Aquel olvido no le preocupaba. De hecho, nada le preocupaba, y tenía la sospecha de que ello se debía a que la habían drogado. Recordaba haber experimentado aquella misma sensación de ir a tientas a través de la niebla cuando, unos años atrás, tomó una fuerte dosis de Valium antes de una pequeña intervención quirúrgica.
Sí, estaba drogaba; eso lo sabía.
Se hallaba tendida sobre una superficie dura y helada, boca abajo. Parecía además que algo oscuro le cubría holgadamente la cabeza: una capucha o algo semejante. Y tenía las muñecas atadas a la espalda con cinta aislante.

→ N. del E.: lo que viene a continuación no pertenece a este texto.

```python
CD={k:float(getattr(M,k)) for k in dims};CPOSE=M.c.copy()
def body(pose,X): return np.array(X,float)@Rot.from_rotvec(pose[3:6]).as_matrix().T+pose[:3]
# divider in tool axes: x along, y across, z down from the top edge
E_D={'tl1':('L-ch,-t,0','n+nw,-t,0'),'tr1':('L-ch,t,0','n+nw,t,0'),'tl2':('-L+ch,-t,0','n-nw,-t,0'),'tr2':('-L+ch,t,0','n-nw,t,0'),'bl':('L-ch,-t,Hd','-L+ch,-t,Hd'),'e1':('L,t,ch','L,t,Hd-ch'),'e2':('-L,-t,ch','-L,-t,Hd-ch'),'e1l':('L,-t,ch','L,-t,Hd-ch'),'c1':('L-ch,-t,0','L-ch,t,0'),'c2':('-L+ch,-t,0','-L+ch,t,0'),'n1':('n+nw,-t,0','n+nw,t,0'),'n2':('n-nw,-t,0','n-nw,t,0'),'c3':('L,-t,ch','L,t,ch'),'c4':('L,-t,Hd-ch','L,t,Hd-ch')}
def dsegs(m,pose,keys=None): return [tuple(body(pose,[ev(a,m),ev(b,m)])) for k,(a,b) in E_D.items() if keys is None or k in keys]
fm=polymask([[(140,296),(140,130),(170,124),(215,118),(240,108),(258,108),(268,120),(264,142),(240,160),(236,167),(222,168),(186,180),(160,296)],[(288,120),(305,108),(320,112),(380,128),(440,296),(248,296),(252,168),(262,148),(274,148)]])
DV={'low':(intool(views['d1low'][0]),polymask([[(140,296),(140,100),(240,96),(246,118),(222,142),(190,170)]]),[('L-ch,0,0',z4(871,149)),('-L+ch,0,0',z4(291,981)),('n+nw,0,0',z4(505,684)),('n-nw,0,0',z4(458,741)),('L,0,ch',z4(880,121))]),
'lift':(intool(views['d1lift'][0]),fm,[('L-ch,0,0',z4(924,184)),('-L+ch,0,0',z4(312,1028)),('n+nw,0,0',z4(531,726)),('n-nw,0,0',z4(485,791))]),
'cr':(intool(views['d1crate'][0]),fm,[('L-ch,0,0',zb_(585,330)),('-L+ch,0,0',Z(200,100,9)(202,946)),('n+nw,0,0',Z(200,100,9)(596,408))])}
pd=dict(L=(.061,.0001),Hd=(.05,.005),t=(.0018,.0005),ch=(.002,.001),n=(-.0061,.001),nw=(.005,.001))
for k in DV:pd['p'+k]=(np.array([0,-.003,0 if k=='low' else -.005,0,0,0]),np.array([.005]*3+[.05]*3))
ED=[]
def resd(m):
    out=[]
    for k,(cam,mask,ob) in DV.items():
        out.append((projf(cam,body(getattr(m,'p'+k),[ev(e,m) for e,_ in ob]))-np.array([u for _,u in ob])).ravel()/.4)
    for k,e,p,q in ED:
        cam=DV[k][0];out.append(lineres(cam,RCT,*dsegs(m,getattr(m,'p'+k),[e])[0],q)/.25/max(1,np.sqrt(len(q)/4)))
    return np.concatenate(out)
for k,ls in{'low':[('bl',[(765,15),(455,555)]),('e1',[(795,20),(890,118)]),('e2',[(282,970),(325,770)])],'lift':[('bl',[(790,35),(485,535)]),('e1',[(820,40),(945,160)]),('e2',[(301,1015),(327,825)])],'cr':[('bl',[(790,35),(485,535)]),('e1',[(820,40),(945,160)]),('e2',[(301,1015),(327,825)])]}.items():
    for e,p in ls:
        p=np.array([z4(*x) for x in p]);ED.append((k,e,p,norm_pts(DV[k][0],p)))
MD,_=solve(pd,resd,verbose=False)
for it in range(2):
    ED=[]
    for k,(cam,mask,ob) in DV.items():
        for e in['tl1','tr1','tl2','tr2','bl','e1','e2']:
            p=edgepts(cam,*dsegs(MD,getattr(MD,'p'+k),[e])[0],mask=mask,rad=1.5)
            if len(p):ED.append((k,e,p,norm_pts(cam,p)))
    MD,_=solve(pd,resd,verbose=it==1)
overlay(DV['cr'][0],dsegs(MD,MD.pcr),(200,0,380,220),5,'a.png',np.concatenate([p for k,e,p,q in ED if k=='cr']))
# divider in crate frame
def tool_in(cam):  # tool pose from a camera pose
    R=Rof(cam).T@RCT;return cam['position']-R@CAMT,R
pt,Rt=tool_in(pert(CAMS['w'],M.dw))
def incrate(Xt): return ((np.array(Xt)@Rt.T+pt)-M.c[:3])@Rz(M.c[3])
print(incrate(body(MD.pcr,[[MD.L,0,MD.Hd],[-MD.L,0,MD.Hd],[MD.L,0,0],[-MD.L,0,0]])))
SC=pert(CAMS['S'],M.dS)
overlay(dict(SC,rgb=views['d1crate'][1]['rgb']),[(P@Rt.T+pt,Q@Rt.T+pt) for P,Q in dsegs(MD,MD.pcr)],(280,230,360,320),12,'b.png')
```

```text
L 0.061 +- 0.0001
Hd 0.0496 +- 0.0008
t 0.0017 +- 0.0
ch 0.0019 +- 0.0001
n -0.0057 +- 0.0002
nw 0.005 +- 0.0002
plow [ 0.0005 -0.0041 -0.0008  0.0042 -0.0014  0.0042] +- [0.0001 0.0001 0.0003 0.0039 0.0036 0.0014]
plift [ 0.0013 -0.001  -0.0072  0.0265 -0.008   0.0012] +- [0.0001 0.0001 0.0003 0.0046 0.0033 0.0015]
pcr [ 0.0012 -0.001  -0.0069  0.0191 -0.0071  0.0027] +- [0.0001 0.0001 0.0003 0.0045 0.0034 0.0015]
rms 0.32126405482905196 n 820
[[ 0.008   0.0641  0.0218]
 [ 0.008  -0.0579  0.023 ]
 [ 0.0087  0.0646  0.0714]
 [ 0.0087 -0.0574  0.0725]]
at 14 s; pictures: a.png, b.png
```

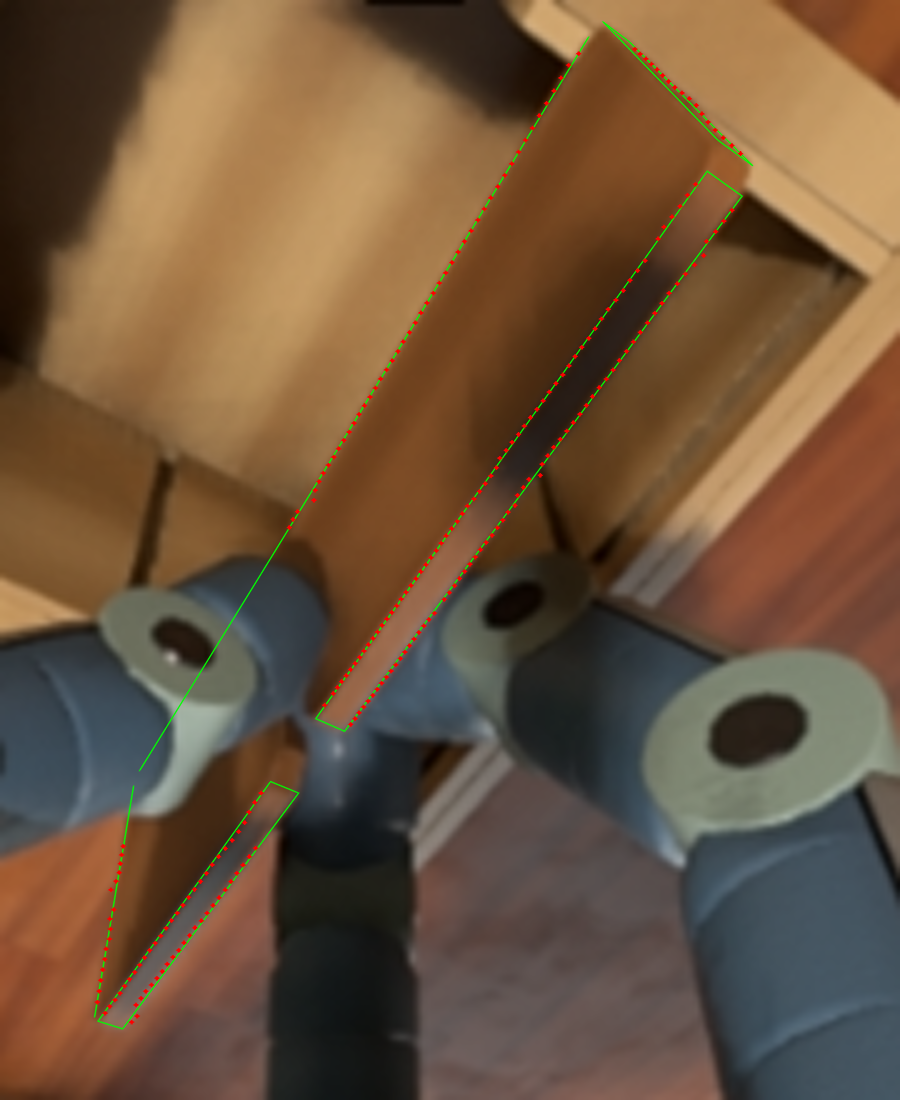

Se removió con cautela, no podía hacer otra cosa, y comprendió que no tenía los tobillos atados; no parecía, sin embargo, capaz de hacer que sus músculos funcionaran hasta el punto de darse la vuelta o intentar desatarse las manos. Ni siquiera estaba segura de sentir las manos.
Atada, encapuchada, drogada.
«Dios mío, me han secuestrado.»
Su emoción más intensa en ese instante fue una perfecta incredulidad. ¿Secuestrada? ¿Ella? Pues, si aquel tipo iba buscando dinero, no estaba de suerte. Aún le quedaba parte de su último sueldo en el banco, pero aparte de eso…
«Espera.» Sam había dicho que no se trataba de dinero. Que era todo un juego, un juego brillante y roto… No. Un hombre con una mente brillante y rota que quería jugar una partida. Una partida perversa y retorcida. Con Lucas Jordan. Para ver quién era más listo, más rápido de reflejos. Para ver quién era el mejor. Como en una partida de ajedrez, había dicho Sam.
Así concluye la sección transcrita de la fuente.